Dan 70 ribu tahun kemudian, manusia dengan 1 persennya mampu meninggalkan simpanse dan bonobo yang masih tetap telanjang dan jingkrak-jingkrak di hutan.

1 persen itu adalah imajinasi, kemampuan manusia untuk membuat cerita. Mulai dari cerita tentang dirinya, asal usul dan penyebab segala sesuatu.

Dari semua cerita, kisah, narasi itu kemudian muncullah pengetahuan yang menjadi pedoman.

Mulai dari pengetahuan tradisional hingga kemudian berkembang menjadi ilmu pengetahuan yang didasari dengan riset. 

Ilmu positif ini kemudian membuat manusia semakin jauh meninggalkan kedua saudara sepupunya. Mampu membangun gedung bertingkat, membuat pesawat, pergi hingga keluar angkasa, berhubungan satu sama lain dengan tatap muka meski jaraknya berjauhan, membuat senjata pembunuh sehingga menjadi mahkluk terkuat dan menemukan obat-obatan untuk menyembuhkan berbagai penyakit.

Ternyata 1 persen saja bisa membuat perbedaan 360 derajat.

Dokumentasi

Kelebihan manusia terpelihara karena dokumentasi. Apa yang dibayangkan, dipikirkan dan dilakukan didokumentasikan. 

Ketika belum mengenal tulisan, pengawetan dilakukan melalui gambar dan coretan di dinding-dinding gua.

Baru kemudian setelah mulai menyepakati aksara, dokumentasi fakta dan fiksi dibuat dalam bentuk buku yang berkembang mulai dari  lembar kulit kayu, kulit binatang, daun lontar, papirus dan lain sebagainya 

Menulis kemudian menjadi kunci bagaimana manusia memelihara dan membangun peradaban.

Perkembangan teknologi membuat dokumentasi menjadi semakin mudah dan beragam.

Selain tulisan,. foto dan video kini menjadi alat dokumentasi yang lebih favorit.

Digitasi juga membuat dokumentasi lebih mudah.
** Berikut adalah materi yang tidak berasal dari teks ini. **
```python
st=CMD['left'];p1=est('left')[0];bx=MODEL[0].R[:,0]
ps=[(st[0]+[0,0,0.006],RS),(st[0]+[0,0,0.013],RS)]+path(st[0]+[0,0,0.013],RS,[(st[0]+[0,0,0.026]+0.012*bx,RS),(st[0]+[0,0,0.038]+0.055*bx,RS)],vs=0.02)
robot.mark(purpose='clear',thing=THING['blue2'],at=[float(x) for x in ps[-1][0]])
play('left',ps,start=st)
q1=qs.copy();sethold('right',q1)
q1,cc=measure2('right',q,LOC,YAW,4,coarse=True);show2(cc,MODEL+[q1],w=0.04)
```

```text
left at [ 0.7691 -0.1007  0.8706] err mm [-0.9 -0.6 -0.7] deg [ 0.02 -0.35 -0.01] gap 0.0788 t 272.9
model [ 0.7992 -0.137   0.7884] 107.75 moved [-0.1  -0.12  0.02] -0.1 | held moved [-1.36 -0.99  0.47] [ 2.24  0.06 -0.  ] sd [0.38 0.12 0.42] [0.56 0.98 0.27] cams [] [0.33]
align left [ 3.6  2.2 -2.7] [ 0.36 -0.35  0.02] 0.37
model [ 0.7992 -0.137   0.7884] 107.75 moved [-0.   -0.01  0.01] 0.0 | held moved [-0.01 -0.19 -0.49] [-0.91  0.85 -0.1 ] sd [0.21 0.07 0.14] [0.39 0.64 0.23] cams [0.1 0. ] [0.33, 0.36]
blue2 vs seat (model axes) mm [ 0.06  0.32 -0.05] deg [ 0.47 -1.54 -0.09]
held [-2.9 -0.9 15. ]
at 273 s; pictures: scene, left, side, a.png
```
Di internet ada aplikasi baik berupa ruang media sosial maupun drive dan cloud untuk berbagi dan menyimpan dokumentasi yang bisa diakses kapan saja, dimana saja dan oleh siapa saja.

Sayangnya di internet kerap beredar baik sengaja maupun tidak dokumentasi kelakuan, pikiran dan perkataan yang tidak baik.

Jumlahnya sebenarnya tidak banyak, tapi yang sedikit itu kemudian bikin heboh. Merebut ruang perbincangan, membuat jempol gatal untuk membagikan.

Barangkali yang mengacau dan merancau di ruang digital jumlahnya hanya 1 persen.

Namun 1 persen ini kemudian menjadi viral. Akibatnya ada sangka bahwa ruang digital ini hanya itu semua.

Hari ini jagat maya dihebohkan dengan sebuah postingan, besok postingan diributkan, esoknya lagi postingan dilaporkan dan berikutnya yang memposting diperiksa atau ditangkap oleh polisi.

1 persen selain bisa menghasilkan perbedaan besar ternyata juga bisa membuat dunia jungkir balik dalam kehebohan.